When she had made a meal for Matthew (milkless tea, a Ryvita, two slices of kiwi fruit, and twelve dry-roasted peanuts), she went upstairs, of necessity holding on to the banisters with both hands, puffing at the top as she always did, and entered the bathroom. The scales were for Matthew. She had never stepped on them. How delighted they both were when Matthew weighed himself last week and the scales registered 100 pounds instead of the needle quivering on the 84-pound mark as it once had. Michelle kicked off her shoes, looking down at her legs and feet. They were beautiful, as lovely in shape as any of those models’, if not as long. Taking a deep breath, she stepped onto the scales.

At first she didn’t look. But she had to look, that was the point. Slowly she lowered her closed eyes, forced herself to open them. Her breath expelled in a long sigh, she took her eyes away from what it came to in kilos, in pounds. She weighed three times what Matthew did.

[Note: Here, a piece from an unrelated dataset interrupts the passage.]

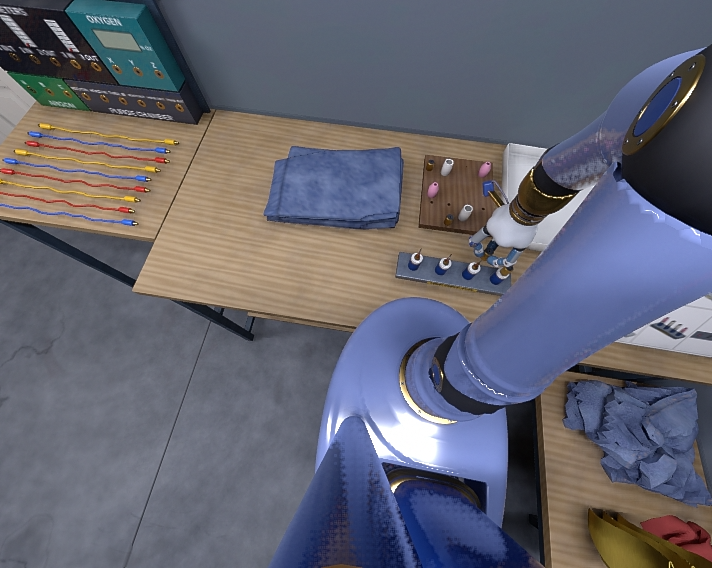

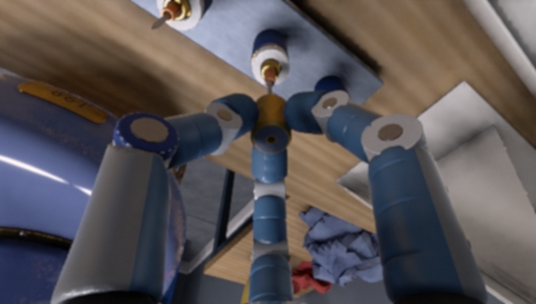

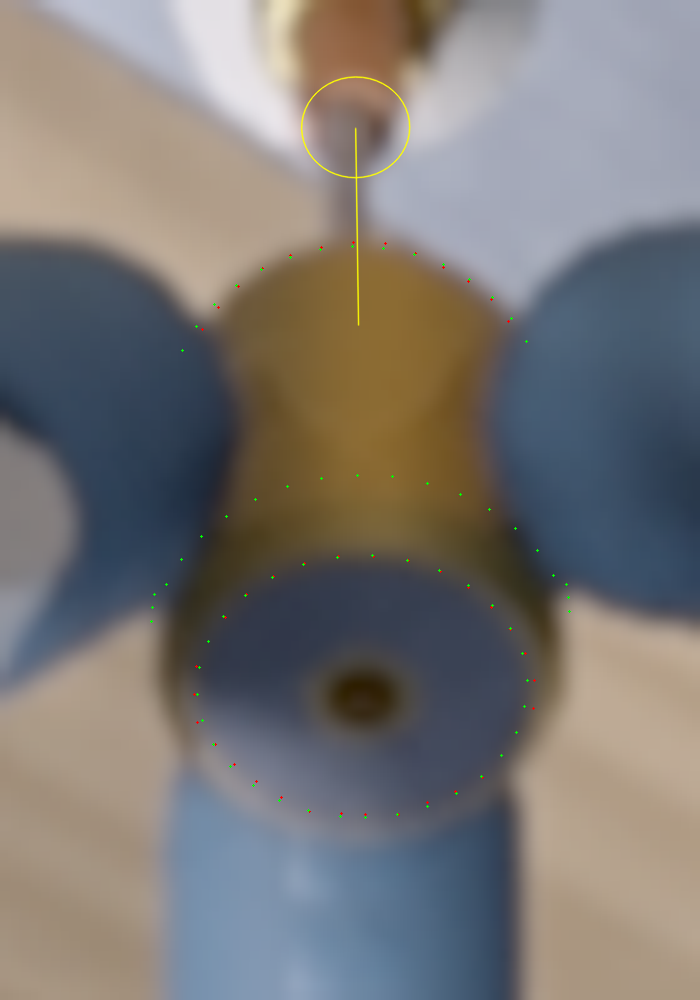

What had happened to her to make her do what she’d just done? Jeff Leigh had happened. That made Michelle smile. It was absurd to think of the person you hated as doing you good. For he had done her good. She put on her shoes, went down to the kitchen again and tipped the food she’d prepared for her tea, a big bread roll (in the absence of doughnuts) with strawberry jam, two shortcake biscuits, and a slice of fruitcake, down into the waste bin.